Amidst the conflicting claims regarding the actions and
character of the parties contending for custody of almost-four year old Veronica,
it is the undisputed facts that seem most significant. Dusten Brown is Veronica’s father. Dusten Brown has fought for Veronica from the
time, when she was four months old, that he became aware that Veronica’s mother
wanted to place her for adoption. (There
is much dispute about what happened during the pregnancy and in those first
four months, but no substantive dispute about what happened since then.) The adoptive parents had the opportunity to
let go then, at four months, with comparatively little trauma to Veronica, but
instead fought in court against Dusten, delaying the handover of Vernonica to her father until
she was 27 months old. It is further
undisputed that Dusten, along with his parents and wife, form a loving and
successful family environment for Veronica, and that she has thrived with them
for the last 19 months.
Whatever
the law may say, ethically the result is clear:
Veronica should remain with her family.
This is true not only because it
would be traumatic for her to be moved, again, although that is certainly
relevant. More fundamentally, Veronica
should remain with her father and family because adoption should never be used
to take children away from a loving family.
Remember
when adoption was supposed to about providing families for “orphan” children,
or for children from abuse or neglect so severe that, after reasonable efforts
to rehabilitate and preserve the family, there was no way to make the family a
reasonably safe place? Unfortunately,
adoption all too often has become about the desire of adoptive parents to
parent, rather than the needs of a child for a home. There is nothing wrong with wanting to
parent a child, but everything wrong with taking someone else’s child to do
so.
The
Veronica case is distinctive because of the issues surrounding tribal
citizenship and the Indian Child Welfare Act, but the basic scenario of
adoptive families fighting to wrest or retain children from original family
members is all too commonplace. It is
very unfortunate that the law too often is structured to side with adoptive
parents in these settings. However, it
is even more unfortunate that adoptive parents who have a child for a few days,
weeks, or months before becoming aware that the original mother or father want
the child, feel justified in fighting to keep what they deem as “their”
child.
In this
case, it is particularly unjust that the adoptive couple have sought, and the
South Carolina courts granted, an order taking Veronica from her father and
family, without even a best interests hearing.

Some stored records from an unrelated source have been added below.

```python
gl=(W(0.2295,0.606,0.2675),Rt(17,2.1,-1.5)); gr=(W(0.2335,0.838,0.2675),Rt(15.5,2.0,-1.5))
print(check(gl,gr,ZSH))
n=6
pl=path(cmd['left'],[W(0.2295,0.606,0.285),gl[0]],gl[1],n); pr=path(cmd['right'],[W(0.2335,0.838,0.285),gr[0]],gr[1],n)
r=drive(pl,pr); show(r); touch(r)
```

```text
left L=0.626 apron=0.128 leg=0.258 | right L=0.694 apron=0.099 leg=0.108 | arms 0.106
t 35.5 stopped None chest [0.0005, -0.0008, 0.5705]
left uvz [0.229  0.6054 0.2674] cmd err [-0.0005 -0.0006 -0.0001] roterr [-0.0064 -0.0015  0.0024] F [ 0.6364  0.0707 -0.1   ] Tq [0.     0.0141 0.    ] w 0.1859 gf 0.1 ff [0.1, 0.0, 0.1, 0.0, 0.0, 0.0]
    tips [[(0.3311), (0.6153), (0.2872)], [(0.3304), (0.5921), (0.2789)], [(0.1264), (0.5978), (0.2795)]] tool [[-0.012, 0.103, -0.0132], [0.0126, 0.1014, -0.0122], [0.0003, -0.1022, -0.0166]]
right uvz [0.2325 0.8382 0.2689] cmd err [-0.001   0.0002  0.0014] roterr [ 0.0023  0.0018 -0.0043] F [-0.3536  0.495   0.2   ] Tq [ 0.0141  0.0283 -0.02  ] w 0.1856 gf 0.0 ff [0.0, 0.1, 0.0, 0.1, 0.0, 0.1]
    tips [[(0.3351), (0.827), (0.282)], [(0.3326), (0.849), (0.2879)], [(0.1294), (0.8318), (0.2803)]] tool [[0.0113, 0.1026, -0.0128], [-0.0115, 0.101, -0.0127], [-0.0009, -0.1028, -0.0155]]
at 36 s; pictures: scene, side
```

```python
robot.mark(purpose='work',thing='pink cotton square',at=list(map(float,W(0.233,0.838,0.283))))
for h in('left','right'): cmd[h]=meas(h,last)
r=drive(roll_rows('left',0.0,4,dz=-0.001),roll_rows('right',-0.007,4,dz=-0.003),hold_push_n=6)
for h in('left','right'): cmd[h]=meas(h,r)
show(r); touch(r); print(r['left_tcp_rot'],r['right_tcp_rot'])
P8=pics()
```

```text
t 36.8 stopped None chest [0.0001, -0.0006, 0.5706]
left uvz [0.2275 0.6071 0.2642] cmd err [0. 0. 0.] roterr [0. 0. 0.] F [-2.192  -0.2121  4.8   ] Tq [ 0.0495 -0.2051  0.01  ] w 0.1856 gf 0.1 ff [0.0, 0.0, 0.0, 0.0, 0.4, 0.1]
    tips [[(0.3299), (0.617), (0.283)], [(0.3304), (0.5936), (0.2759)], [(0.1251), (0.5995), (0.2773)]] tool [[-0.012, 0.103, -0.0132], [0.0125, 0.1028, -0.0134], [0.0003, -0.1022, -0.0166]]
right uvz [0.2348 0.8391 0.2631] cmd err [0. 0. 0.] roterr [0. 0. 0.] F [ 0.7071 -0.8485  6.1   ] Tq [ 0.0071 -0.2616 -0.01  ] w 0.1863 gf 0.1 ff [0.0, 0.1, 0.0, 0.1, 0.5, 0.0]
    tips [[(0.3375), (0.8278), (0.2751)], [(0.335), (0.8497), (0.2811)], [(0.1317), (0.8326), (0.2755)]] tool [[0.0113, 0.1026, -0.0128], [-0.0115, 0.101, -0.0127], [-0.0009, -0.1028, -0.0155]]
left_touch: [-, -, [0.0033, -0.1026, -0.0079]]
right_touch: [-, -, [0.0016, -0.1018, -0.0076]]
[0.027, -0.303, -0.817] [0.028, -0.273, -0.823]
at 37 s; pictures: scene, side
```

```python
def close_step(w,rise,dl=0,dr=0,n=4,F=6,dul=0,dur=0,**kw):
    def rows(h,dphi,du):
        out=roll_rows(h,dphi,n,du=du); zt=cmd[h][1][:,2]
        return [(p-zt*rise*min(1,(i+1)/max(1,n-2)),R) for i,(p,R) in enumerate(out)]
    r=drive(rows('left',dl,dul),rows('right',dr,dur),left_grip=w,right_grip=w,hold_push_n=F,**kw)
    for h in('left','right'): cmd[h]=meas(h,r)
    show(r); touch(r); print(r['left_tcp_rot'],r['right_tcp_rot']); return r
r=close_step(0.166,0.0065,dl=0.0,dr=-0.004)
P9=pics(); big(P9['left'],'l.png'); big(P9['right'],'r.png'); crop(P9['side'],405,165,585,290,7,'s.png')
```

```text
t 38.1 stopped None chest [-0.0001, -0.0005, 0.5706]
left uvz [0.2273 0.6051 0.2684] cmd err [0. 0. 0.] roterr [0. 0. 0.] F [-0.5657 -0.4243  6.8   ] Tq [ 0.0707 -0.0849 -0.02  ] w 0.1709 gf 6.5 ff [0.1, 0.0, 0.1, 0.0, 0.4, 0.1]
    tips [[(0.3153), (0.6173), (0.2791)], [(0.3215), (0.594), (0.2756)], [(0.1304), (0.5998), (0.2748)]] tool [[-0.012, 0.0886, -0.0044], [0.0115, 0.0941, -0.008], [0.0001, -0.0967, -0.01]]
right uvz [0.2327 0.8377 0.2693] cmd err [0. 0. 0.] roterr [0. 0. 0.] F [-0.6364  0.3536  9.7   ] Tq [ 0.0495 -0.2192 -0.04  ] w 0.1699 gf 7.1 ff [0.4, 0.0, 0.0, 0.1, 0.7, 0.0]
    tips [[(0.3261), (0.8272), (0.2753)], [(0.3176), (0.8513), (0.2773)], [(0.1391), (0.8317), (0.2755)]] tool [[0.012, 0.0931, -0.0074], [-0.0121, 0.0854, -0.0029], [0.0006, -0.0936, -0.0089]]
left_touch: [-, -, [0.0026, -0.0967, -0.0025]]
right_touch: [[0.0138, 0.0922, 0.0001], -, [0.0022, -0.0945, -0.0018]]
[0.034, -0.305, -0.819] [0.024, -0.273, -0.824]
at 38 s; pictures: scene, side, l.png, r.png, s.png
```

It is ironic that the adoptive parents make the argument that the
transfer should be done quickly for Veronica’s sake, when in terms of
Veronica’s best interests there is no indication that the transfer should take
place at all. Indeed, if the adoptive couple had wanted to
minimize Veronica’s trauma they would have returned the child to her father as
soon as he sought it, when she was four months old. This
case has become a revealing illustration of the determination of adoptive
parents to obtain, take, and keep children, regardless of whether those
children indeed have a parent and family who love and want them.
Others
have noted a certain religious backdrop to this case, related primarily to
organizations supporting the adoptive parents or involved in the adoption who
claim a religious purpose or affiliation---specifically Christian. Without claiming to evaluate those ties, my
belief as a Christian is that, regardless of what the courts decide as a matter
of legal right, the adoptive parents should allow Veronica to remain with her
father and family. Perhaps they can
work out some access to Veronica, perhaps not:
but they should honor Veronica’s family relationships. Indeed, one wonders whether the determination
to wrest Veronica from her father could be viewed as a kind of coveting of
another’s child, and if successful as a kind of child stealing: violations of the 8th and 10th
commandments.
The
Christian community—and especially the Christian adoption movement-- should see
the Veronica case as an opportunity to establish several fundamental
principles, without which adoption becomes exploitation and sin. Adoption should not be used as a means to
take children from their original family when that family loves and wants them,
and is able to provide a positive and safe environment for them. In regard to the tribal aspects of the case,
it needs to be made clear that the Christian community has no desire to use the
power of the state or law to wrest children away from their original
communities for the sake of “Christianizing” them or separating them from their
birth cultures, as was done so often in the past. This
case is an opportunity for the Christian adoption movement to clearly repudiate
the shameful history of the use of adoption and other means to accomplish a
kind of cultural genocide. This case is also an opportunity to make clear
that there is a strong priority for children to be raised, whenever possible,
by their biological parents, and that therefore biological parents have
priority over prospective adoptive parents.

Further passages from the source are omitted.